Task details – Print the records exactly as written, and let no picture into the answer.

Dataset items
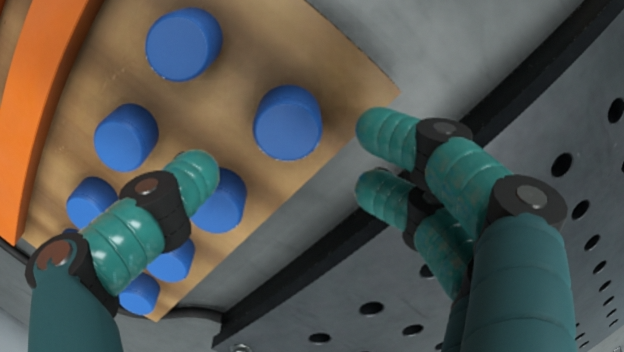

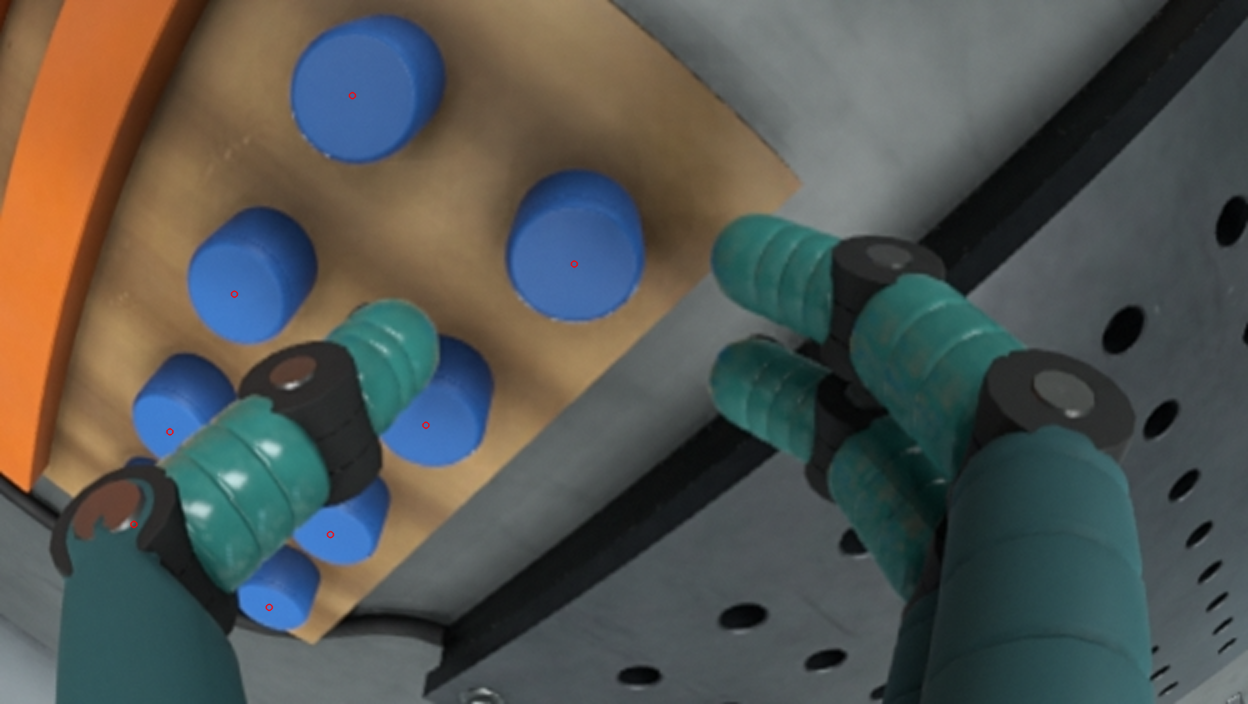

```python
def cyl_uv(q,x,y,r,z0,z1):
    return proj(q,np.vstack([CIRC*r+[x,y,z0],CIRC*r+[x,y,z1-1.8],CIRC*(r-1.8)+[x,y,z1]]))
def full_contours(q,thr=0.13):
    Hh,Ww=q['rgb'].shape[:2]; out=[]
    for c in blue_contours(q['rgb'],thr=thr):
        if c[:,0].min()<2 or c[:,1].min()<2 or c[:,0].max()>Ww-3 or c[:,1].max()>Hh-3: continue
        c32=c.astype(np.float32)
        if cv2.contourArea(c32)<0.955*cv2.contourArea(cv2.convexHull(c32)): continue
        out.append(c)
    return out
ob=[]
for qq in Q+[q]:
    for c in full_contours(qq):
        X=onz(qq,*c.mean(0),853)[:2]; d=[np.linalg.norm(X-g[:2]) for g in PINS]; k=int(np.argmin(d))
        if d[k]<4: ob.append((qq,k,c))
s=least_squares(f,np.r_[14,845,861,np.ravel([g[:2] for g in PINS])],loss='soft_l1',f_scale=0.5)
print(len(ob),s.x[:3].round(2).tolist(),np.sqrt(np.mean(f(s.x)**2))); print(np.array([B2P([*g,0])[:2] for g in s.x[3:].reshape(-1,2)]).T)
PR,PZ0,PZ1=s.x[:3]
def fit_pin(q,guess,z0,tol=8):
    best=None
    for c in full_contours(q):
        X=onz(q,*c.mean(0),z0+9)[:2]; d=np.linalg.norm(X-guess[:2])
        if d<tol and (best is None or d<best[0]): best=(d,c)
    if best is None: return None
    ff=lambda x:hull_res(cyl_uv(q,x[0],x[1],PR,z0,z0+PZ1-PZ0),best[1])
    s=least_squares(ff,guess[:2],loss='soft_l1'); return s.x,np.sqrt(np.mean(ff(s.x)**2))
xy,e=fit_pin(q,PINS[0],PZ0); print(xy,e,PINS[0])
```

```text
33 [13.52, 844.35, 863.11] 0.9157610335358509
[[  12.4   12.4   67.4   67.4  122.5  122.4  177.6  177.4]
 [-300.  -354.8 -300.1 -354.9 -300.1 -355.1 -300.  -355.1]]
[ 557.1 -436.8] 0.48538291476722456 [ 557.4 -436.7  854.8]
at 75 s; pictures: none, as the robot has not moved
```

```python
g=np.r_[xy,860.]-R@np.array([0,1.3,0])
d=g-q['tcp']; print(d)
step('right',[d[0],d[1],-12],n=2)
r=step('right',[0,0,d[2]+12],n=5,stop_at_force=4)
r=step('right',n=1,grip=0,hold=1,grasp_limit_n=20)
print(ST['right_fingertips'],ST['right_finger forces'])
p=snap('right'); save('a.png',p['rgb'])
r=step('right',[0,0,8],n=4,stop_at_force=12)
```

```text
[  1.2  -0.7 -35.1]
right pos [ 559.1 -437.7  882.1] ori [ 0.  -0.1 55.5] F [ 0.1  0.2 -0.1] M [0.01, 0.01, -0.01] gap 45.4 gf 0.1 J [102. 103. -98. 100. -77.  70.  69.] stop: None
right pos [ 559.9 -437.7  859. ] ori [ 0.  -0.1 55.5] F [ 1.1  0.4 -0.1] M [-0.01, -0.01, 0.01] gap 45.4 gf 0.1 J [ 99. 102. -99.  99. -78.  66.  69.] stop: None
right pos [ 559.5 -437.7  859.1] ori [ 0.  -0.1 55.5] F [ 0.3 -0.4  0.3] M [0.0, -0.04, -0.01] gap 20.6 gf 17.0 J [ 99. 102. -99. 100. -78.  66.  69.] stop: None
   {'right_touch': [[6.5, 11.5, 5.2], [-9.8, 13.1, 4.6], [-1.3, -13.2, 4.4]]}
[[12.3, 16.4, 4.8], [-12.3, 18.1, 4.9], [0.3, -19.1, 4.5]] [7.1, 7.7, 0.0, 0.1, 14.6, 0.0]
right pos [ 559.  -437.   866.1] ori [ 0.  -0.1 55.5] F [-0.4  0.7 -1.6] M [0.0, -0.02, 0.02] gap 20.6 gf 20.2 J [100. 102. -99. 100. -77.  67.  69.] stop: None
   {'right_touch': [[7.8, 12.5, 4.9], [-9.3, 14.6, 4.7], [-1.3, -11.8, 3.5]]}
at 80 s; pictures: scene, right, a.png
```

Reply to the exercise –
```python
def cyl_uv(q,x,y,r,z0,z1):
    return proj(q,np.vstack([CIRC*r+[x,y,z0],CIRC*r+[x,y,z1-1.8],CIRC*(r-1.8)+[x,y,z1]]))
def full_contours(q,thr=0.13):
    Hh,Ww=q['rgb'].shape[:2]; out=[]
    for c in blue_contours(q['rgb'],thr=thr):
        if c[:,0].min()<2 or c[:,1].min()<2 or c[:,0].max()>Ww-3 or c[:,1].max()>Hh-3: continue
        c32=c.astype(np.float32)
        if cv2.contourArea(c32)<0.955*cv2.contourArea(cv2.convexHull(c32)): continue
        out.append(c)
    return out
ob=[]
for qq in Q+[q]:
    for c in full_contours(qq):
        X=onz(qq,*c.mean(0),853)[:2]; d=[np.linalg.norm(X-g[:2]) for g in PINS]; k=int(np.argmin(d))
        if d[k]<4: ob.append((qq,k,c))
s=least_squares(f,np.r_[14,845,861,np.ravel([g[:2] for g in PINS])],loss='soft_l1',f_scale=0.5)
print(len(ob),s.x[:3].round(2).tolist(),np.sqrt(np.mean(f(s.x)**2))); print(np.array([B2P([*g,0])[:2] for g in s.x[3:].reshape(-1,2)]).T)
PR,PZ0,PZ1=s.x[:3]
def fit_pin(q,guess,z0,tol=8):
    best=None
    for c in full_contours(q):
        X=onz(q,*c.mean(0),z0+9)[:2]; d=np.linalg.norm(X-guess[:2])
        if d<tol and (best is None or d<best[0]): best=(d,c)
    if best is None: return None
    ff=lambda x:hull_res(cyl_uv(q,x[0],x[1],PR,z0,z0+PZ1-PZ0),best[1])
    s=least_squares(ff,guess[:2],loss='soft_l1'); return s.x,np.sqrt(np.mean(ff(s.x)**2))
xy,e=fit_pin(q,PINS[0],PZ0); print(xy,e,PINS[0])
```

```text
33 [13.52, 844.35, 863.11] 0.9157610335358509
[[  12.4   12.4   67.4   67.4  122.5  122.4  177.6  177.4]
 [-300.  -354.8 -300.1 -354.9 -300.1 -355.1 -300.  -355.1]]
[ 557.1 -436.8] 0.48538291476722456 [ 557.4 -436.7  854.8]
at 75 s; pictures: none, as the robot has not moved
```

```python
g=np.r_[xy,860.]-R@np.array([0,1.3,0])
d=g-q['tcp']; print(d)
step('right',[d[0],d[1],-12],n=2)
r=step('right',[0,0,d[2]+12],n=5,stop_at_force=4)
r=step('right',n=1,grip=0,hold=1,grasp_limit_n=20)
print(ST['right_fingertips'],ST['right_finger forces'])
p=snap('right'); save('a.png',p['rgb'])
r=step('right',[0,0,8],n=4,stop_at_force=12)
```

```text
[  1.2  -0.7 -35.1]
right pos [ 559.1 -437.7  882.1] ori [ 0.  -0.1 55.5] F [ 0.1  0.2 -0.1] M [0.01, 0.01, -0.01] gap 45.4 gf 0.1 J [102. 103. -98. 100. -77.  70.  69.] stop: None
right pos [ 559.9 -437.7  859. ] ori [ 0.  -0.1 55.5] F [ 1.1  0.4 -0.1] M [-0.01, -0.01, 0.01] gap 45.4 gf 0.1 J [ 99. 102. -99.  99. -78.  66.  69.] stop: None
right pos [ 559.5 -437.7  859.1] ori [ 0.  -0.1 55.5] F [ 0.3 -0.4  0.3] M [0.0, -0.04, -0.01] gap 20.6 gf 17.0 J [ 99. 102. -99. 100. -78.  66.  69.] stop: None
   {'right_touch': [[6.5, 11.5, 5.2], [-9.8, 13.1, 4.6], [-1.3, -13.2, 4.4]]}
[[12.3, 16.4, 4.8], [-12.3, 18.1, 4.9], [0.3, -19.1, 4.5]] [7.1, 7.7, 0.0, 0.1, 14.6, 0.0]
right pos [ 559.  -437.   866.1] ori [ 0.  -0.1 55.5] F [-0.4  0.7 -1.6] M [0.0, -0.02, 0.02] gap 20.6 gf 20.2 J [100. 102. -99. 100. -77.  67.  69.] stop: None
   {'right_touch': [[7.8, 12.5, 4.9], [-9.3, 14.6, 4.7], [-1.3, -11.8, 3.5]]}
at 80 s; pictures: scene, right, a.png
```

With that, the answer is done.